CLAUDE LÉVI-STRAUSS STRUCTURAL ANTHROPOLOGY

"LANGUAGE AND THE ANALYSIS OF SOCIAL LAWS"

Among all social phenomena, Lévi-Strauss writes, "language alone has thus far been studied in a manner which permits it to serve as the object of truly scientific analysis" (58). Indeed, he argues, the study of modern phonemics in the wake of Saussure has proved that phonemes (what Saussure calls the signifier or the sound-image) consist of "fundamental and objective realities consisting of systems of relations which are the products of unconscious thought processes" (58). Linguistic behaviour largely occurs at the level of unconscious thought in that when we speak, we are not conscious of the syntactic and morphological laws of the language that we use but which we apply anyway. Lévi-Strauss suggests that "all forms of social phenomena are substantially of the same nature" (58-9) and "consist of systems of behavior that represent the projection, on the level of conscious and socialised thought, of universal laws which regulate the unconscious activities of the mind" (59).

These social laws are not determinable by purely empirical observation nor by intuitive consideration of phenomena.

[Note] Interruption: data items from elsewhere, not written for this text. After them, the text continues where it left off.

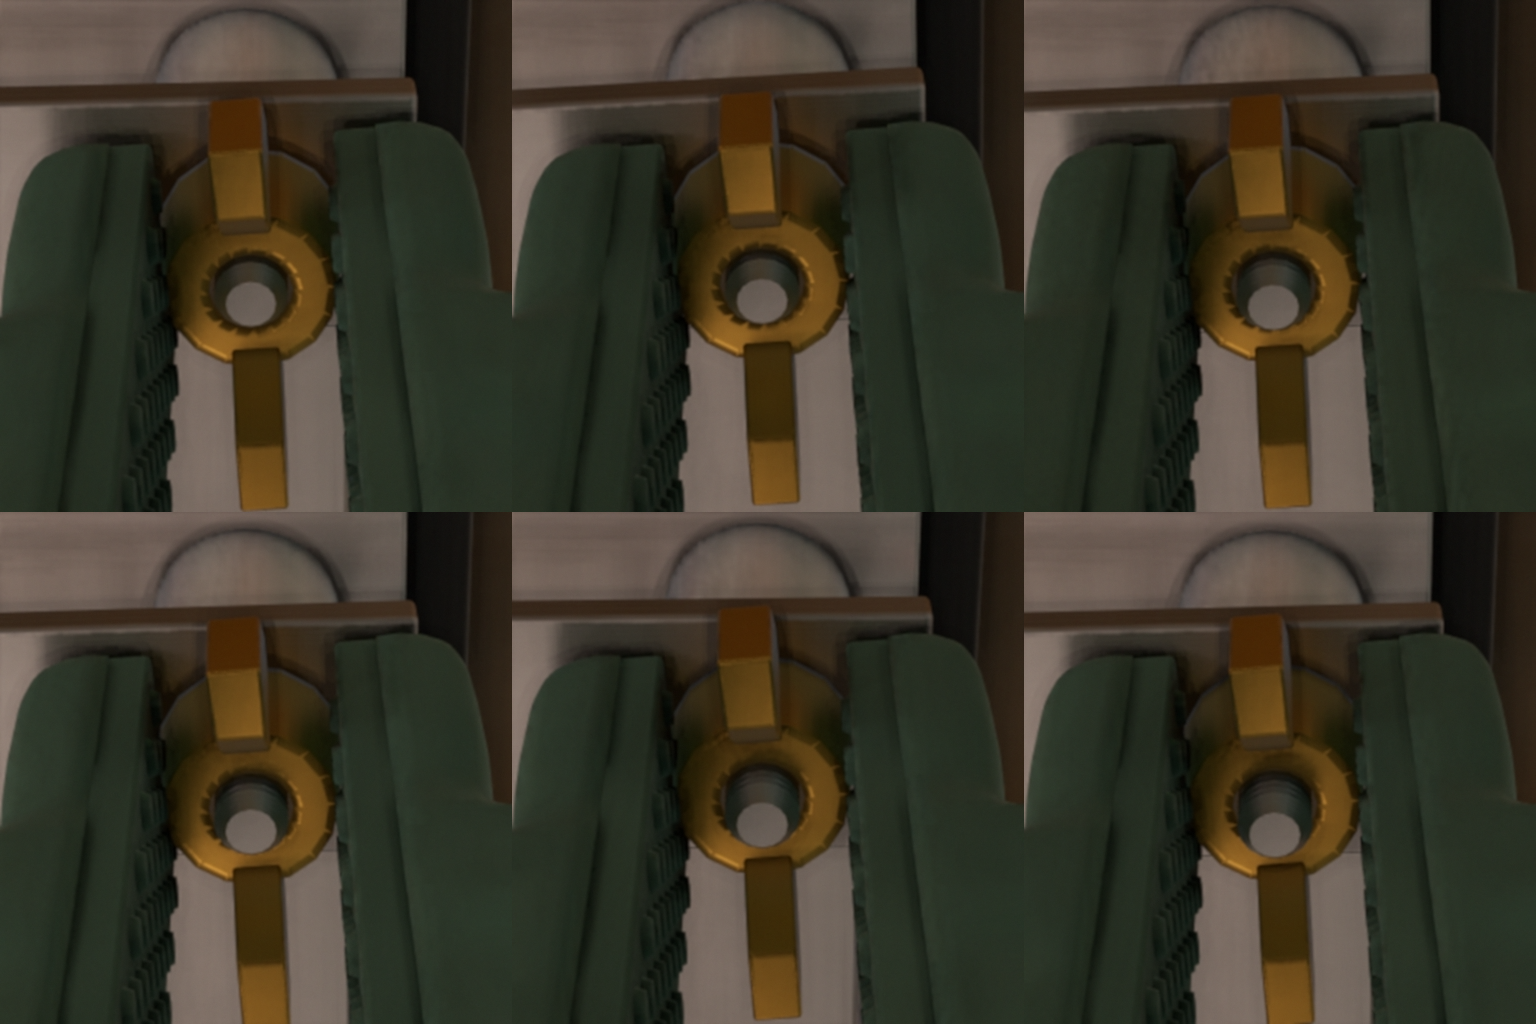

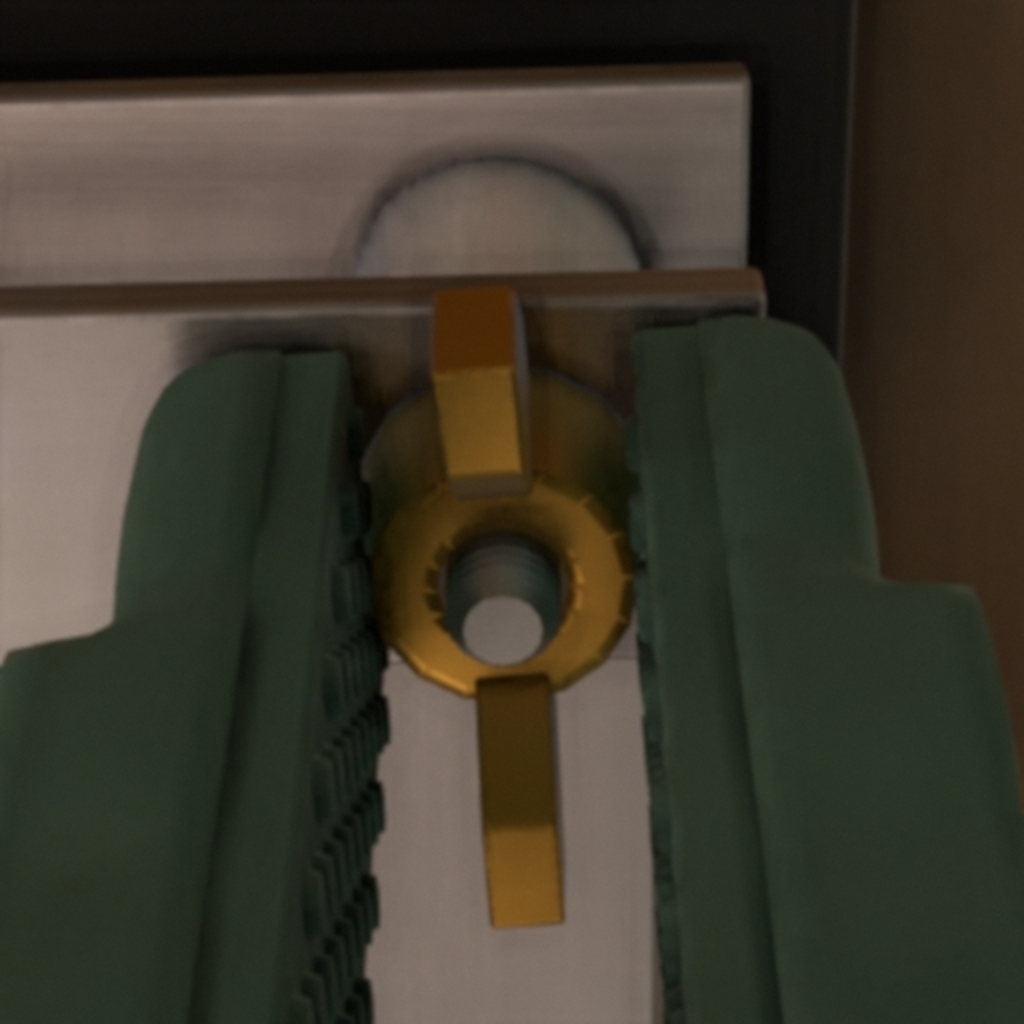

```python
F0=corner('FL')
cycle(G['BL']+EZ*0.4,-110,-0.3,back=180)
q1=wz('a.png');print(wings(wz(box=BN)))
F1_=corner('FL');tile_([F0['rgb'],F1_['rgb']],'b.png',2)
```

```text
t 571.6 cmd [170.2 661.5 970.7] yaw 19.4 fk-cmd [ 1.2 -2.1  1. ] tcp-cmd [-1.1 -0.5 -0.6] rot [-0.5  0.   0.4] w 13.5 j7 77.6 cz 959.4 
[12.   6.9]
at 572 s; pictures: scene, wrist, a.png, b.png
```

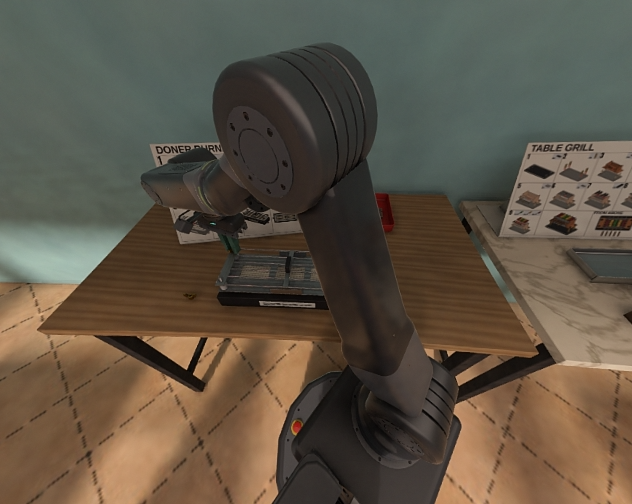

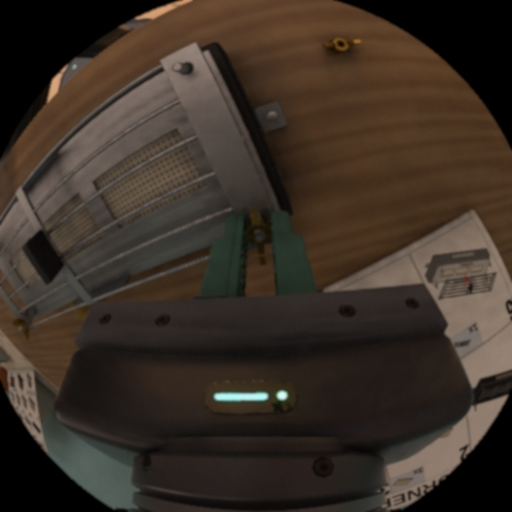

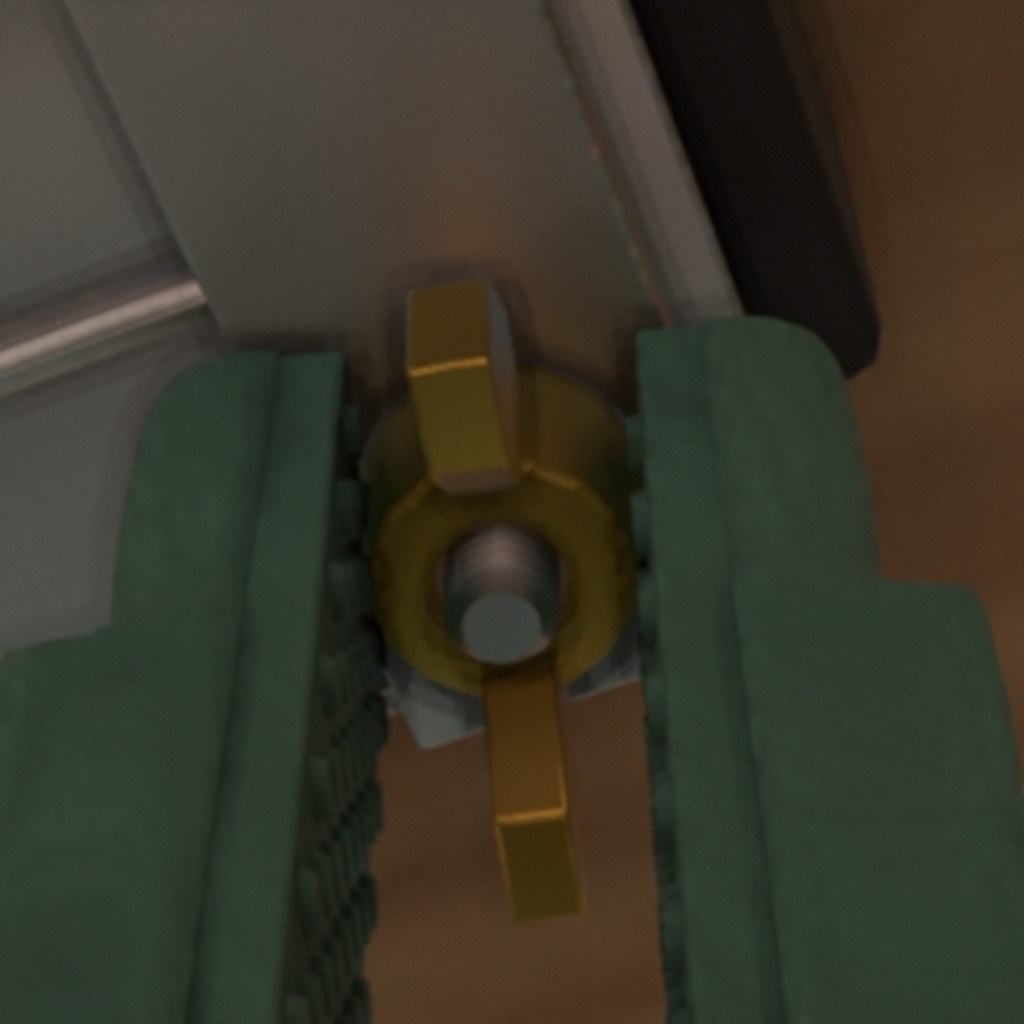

The nature of the social sciences is such that the observer necessarily has an effect on the observed phenomena, a problem that is circumvented by the methodology provided by linguistics which has the ability to apprehend the so-called ‘deep structures,’ rather than surface appearance, of the phenomena in question. Lévi-Strauss concludes that "insofar as language is concerned we need not fear the influence of the observer on the observed phenomenon, because the observer cannot modify the phenomenon merely by becoming conscious of it" (57).

Lévi-Strauss proposes to apply the insights of Structuralist (or post-Saussurean) linguistics to the study of certain features of social organisation, particularly of marriage rules and kinship networks. Indeed, for Lévi-Strauss, it is the kinship system which is the fundamental feature of all social organisations, something more basic than the mode of economic production which, according to Marxists, is the ‘base’ of all societies. Marxists, you might recall, deploy the architectural trope of the Base/superstructure which serves as a template, as it were, that they can impose upon any society in an effort to comprehend its structure. That is, even before humans organise themselves economically in order to ensure the means of their physical survival, humans are born into a set of familial relations which determines their identity in relation to other humans, in particular those closest to them.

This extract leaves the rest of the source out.